Effect of organic fuels on surface area and photocatalytic activity of scheelite CaWO4 nanoparticles

Abstract

Discrete nanoscale calcium tungstate (CaWO4) nanoparticles with exquisite photocatalytic activities were synthesized through ultra-rapid solution combustion route. Here, we aim to study the effect of different fuels on the synthesis of CaWO4 nanoparticles which lead to improve the characteristic properties and morphological evolution of the powders. From BET surface area measurement, it is observed that CaWO4 nanoparticles synthesized by using citric acid as fuel exhibits relatively large surface area (31.78 m2 g−1) as compared to other fuels. The powder x-ray diffraction (PXRD) studies reveal that CaWO4 nanoparticles belong to scheelite type tetragonal system.
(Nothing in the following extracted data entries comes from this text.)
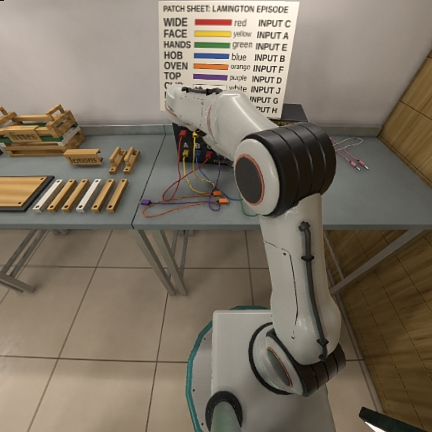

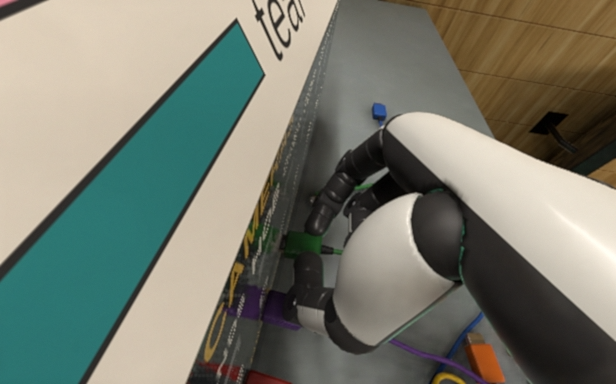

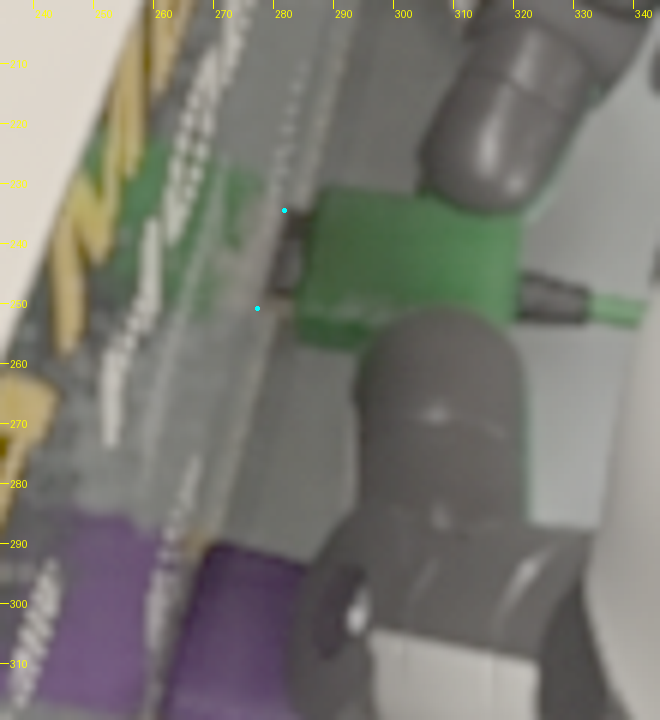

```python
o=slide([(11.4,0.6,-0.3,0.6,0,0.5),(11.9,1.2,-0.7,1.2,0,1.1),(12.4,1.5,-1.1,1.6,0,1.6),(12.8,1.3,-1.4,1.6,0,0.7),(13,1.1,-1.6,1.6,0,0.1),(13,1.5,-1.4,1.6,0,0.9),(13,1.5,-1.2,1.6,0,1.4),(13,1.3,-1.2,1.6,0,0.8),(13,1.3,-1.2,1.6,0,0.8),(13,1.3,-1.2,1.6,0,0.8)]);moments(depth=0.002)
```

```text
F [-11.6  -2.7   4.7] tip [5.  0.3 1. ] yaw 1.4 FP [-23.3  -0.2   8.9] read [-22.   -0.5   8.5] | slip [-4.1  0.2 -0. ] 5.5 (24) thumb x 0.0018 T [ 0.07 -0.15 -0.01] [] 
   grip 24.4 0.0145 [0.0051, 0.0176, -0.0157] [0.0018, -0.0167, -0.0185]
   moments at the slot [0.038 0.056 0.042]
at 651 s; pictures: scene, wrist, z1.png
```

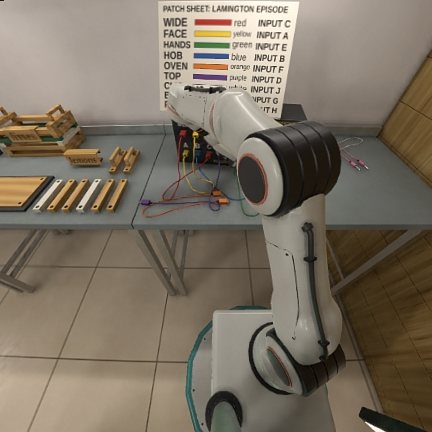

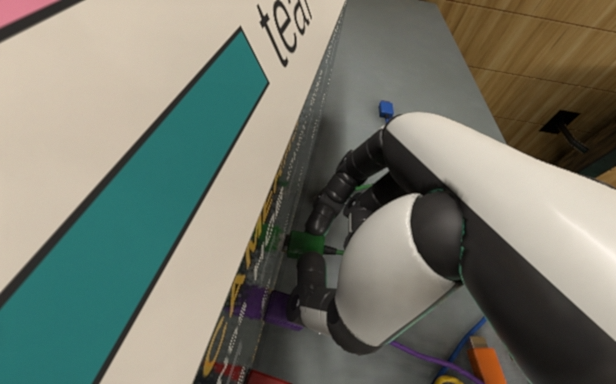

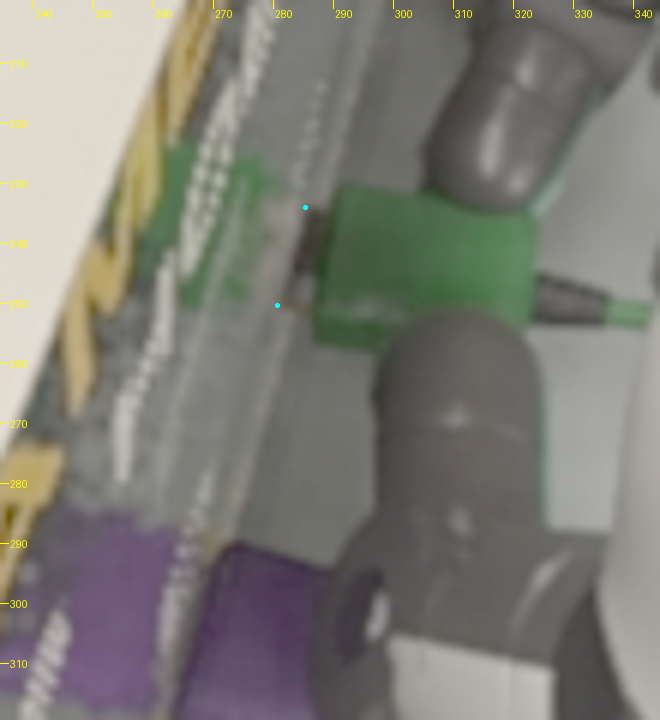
The morphology of CaWO4 nanoparticles investigated using scanning electron microscopy (SEM) reveals that the powders are highly porous and agglomerated. Transmission electron microscopy (TEM) and high-resolution transmission electron microscopy (HRTEM) images of the CaWO4 nanoparticles show that a well-dispersed nearly oval-shaped nanoparticles with variable dimensions and lattice spacing that depends on the type of fuels used in the synthesis. The selected area electron diffraction (SAED) patterns of CaWO4 nanoparticles exhibit several concentric rings with bright spots indicating the polycrystalline nature of the powders. Investigation on photocatalytic activity of CaWO4 nanoparticles synthesized using citric acid shows highest (∼93%) degradation of methylene blue (MB).